La revue Frontières sollicite des propositions d’articles qui traitent des liens entre les approches spatiales et la mort/les morts. Nous souhaitons inscrire ce numéro dans le sillage de la réflexion originale ouverte par la philosophe Vinciane Despret qui, prenant appui sur la sociologie latourienne, s’intéresse aux « modes d’existence » des morts : « leur puissance d’agir, ou plutôt de faire agir, leur capacité à s’imposer de l’“extérieur” traduisent l’effectivité de leur présence ». Nous invitons à une réflexion sur la mort/les morts du point de vue de la frontière, à la fois comme rupture et circulation à travers les dispositifs matériels, discursifs et symboliques mis en place par les vivants pour continuer à vivre. Le numéro pourra également être, dans une perspective plus spécifiquement épistémologique, l’occasion de dresser un bilan des approches spatiales de la mort par l’ensemble des sciences humaines et sociales.

Announcement

Argumentaire

Photographie « Lieu de mémoire » au bord du fleuve Saint-Laurent à Montréal Source : Frédéric Dejean, juillet 2022

La photographie qui ouvre cet appel à contribution renvoie à un événement tragique : la chute mortelle d’une adolescente en juin 2022 dans le fleuve Saint-Laurent, à Montréal. À la suite de ce décès, comme cela arrive fréquemment avec ce type d’accidents (Nicolas, 2006 ; Roberge, 2017), des membres de la famille, des amis, et même des anonymes sont venus déposer sur la berge du fleuve des fleurs, des bougies ou encore des peluches. Bien que l’association de ces objets hétéroclites – l’ours en peluche côtoie la croix chrétienne – n’est pas le résultat d’une action concertée, elle illustre néanmoins la constitution d’un « lieu de mémoire » (Nora, 1997) qui prend forme et sens au sein d’un espace de référence. Dans la perspective ouverte par la géographie culturelle, le lieu, point de jonction d’une culture et d’un contexte, est constitué d’un ensemble de « traces » (Anderson, 2015) qui, par leur permanence et leur matérialité, témoignent des événements passés. Sur la photographie, les objets déposés sont autant de traces qui matérialisent dans l’espace l’événement tragique et sont une invitation à ne pas oublier.

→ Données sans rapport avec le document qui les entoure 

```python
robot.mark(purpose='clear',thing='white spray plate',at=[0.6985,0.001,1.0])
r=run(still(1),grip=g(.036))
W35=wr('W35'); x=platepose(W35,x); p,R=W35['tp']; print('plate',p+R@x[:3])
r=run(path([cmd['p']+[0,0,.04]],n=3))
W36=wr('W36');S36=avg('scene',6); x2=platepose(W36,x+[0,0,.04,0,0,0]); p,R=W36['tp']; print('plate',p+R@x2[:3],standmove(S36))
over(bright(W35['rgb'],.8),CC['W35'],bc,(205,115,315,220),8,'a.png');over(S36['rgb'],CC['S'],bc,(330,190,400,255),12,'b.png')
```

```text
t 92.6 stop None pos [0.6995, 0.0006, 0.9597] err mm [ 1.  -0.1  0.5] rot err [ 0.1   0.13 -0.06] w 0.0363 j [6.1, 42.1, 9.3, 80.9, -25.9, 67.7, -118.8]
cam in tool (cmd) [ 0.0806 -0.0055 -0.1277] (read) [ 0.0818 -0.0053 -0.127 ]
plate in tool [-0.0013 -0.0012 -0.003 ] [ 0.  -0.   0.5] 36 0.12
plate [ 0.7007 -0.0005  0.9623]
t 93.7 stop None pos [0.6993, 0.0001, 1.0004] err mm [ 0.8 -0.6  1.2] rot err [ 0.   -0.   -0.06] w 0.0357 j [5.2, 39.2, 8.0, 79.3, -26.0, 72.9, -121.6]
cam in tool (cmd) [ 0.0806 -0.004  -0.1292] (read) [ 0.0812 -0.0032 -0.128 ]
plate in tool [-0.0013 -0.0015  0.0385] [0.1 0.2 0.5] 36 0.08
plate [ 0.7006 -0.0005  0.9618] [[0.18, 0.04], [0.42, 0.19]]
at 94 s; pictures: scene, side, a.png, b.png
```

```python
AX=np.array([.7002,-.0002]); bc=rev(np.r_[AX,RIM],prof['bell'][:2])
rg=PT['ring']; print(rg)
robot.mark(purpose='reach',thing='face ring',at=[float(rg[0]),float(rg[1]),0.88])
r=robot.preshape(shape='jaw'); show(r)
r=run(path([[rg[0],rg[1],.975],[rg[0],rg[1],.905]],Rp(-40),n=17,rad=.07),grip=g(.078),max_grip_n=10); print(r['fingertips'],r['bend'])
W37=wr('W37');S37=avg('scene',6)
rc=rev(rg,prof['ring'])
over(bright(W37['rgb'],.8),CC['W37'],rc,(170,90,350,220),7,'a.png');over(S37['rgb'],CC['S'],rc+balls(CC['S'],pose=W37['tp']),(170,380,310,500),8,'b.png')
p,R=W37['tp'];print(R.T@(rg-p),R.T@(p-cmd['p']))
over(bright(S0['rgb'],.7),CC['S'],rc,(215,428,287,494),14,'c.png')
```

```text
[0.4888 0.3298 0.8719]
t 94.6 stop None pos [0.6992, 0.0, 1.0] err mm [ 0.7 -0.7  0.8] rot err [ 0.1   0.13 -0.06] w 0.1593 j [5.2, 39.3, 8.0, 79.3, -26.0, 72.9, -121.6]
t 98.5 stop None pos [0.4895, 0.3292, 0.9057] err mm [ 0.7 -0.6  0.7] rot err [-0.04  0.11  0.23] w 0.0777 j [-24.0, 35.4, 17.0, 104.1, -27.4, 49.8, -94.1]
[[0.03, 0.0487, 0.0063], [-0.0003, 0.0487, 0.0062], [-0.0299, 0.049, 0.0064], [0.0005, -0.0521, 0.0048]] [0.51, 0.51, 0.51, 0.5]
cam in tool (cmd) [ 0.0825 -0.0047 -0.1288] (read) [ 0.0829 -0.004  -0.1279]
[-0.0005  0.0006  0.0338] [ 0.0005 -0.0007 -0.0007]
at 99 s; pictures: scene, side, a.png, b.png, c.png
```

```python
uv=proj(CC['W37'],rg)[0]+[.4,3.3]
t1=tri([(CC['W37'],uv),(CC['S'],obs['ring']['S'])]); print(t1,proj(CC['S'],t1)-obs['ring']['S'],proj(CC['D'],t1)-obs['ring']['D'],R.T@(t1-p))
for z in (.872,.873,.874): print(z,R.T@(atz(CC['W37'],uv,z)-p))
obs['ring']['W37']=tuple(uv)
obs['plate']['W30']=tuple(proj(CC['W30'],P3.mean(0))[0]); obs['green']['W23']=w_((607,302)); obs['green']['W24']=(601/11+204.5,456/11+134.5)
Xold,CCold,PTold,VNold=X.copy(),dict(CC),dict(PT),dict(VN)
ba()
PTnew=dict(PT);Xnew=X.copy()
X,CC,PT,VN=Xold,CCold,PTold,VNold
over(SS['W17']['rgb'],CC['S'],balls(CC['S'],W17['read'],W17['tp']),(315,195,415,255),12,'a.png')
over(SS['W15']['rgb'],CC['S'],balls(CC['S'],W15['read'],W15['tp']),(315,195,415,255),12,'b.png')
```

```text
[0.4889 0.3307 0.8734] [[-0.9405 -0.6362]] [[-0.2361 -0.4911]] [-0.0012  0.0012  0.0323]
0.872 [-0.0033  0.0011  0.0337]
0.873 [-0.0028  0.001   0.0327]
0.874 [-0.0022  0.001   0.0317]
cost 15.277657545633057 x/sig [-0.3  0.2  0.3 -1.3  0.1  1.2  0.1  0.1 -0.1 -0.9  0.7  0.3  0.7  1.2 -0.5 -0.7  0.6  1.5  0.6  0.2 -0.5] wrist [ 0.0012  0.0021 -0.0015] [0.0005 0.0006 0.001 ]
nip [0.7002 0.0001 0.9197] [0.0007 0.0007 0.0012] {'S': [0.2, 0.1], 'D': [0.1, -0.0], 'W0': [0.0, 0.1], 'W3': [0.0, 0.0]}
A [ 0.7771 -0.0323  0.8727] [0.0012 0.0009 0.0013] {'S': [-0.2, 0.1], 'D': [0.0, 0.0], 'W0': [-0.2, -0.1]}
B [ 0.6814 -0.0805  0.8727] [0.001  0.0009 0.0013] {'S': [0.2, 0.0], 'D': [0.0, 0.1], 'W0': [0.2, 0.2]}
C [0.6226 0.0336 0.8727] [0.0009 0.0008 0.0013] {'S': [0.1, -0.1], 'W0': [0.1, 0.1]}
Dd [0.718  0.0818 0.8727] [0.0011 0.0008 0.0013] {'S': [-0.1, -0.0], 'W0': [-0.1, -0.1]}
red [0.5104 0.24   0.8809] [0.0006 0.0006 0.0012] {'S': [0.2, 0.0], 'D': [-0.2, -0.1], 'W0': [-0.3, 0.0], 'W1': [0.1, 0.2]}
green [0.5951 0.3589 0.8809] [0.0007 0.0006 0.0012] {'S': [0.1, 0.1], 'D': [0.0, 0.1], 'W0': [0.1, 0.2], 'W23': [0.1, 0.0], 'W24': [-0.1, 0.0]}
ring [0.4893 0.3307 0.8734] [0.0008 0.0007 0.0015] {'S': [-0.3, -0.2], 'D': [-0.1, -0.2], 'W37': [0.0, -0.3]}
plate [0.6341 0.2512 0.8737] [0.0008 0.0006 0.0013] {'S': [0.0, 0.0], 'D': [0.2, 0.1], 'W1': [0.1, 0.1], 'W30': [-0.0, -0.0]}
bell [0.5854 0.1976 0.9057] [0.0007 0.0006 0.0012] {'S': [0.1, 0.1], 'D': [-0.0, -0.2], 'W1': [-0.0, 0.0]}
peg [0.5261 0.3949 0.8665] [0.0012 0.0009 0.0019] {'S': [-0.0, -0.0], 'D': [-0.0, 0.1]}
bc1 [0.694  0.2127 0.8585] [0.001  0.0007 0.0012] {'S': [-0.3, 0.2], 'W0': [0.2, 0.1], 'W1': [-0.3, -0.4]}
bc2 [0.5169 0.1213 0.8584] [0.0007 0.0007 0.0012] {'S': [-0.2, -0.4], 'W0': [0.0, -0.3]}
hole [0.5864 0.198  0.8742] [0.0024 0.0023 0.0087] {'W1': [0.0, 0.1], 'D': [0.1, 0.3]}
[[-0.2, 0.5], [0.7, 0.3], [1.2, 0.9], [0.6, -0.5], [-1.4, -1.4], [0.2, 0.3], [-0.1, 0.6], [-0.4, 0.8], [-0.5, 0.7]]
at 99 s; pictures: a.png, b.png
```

Science des dimensions spatiales des sociétés (Lévy et Lussault, 2013), la géographie s’est tout d’abord intéressée à ces traces des morts et de la mort dans le paysage. Pionnier dans l’approche géographique des religions, Pierre Deffontaines, dans Géographie et religions (1948), ne consacre pas moins de trois chapitres aux morts (« Habitation des morts », « Le peuplement des morts » et « Voyages des morts ou vers les morts »). Dans ces pages, le géographe se demande comment les disparus inscrivent leur empreinte dans l’espace des vivants. Cet intérêt des géographes pour les marqueurs des morts/de la mort dans l’espace des sociétés a été confirmé ces dernières années par la géographie culturelle, en particulier dans le monde anglophone, qui fédère des travaux originaux autour du concept de deathscape (Maddrell et Sidaway, 2010). Néanmoins, témoignant de ce que certains observateurs ont appelé un « tournant spatial » dans les sciences humaines et sociales (Warf et Arias, 2009), les dimensions spatiales de la mort et des morts intéressent désormais au-delà des frontières de la discipline géographique : sociologues, anthropologues, historiens ou encore philosophes font de l’espace une notion opératoire de leurs analyses.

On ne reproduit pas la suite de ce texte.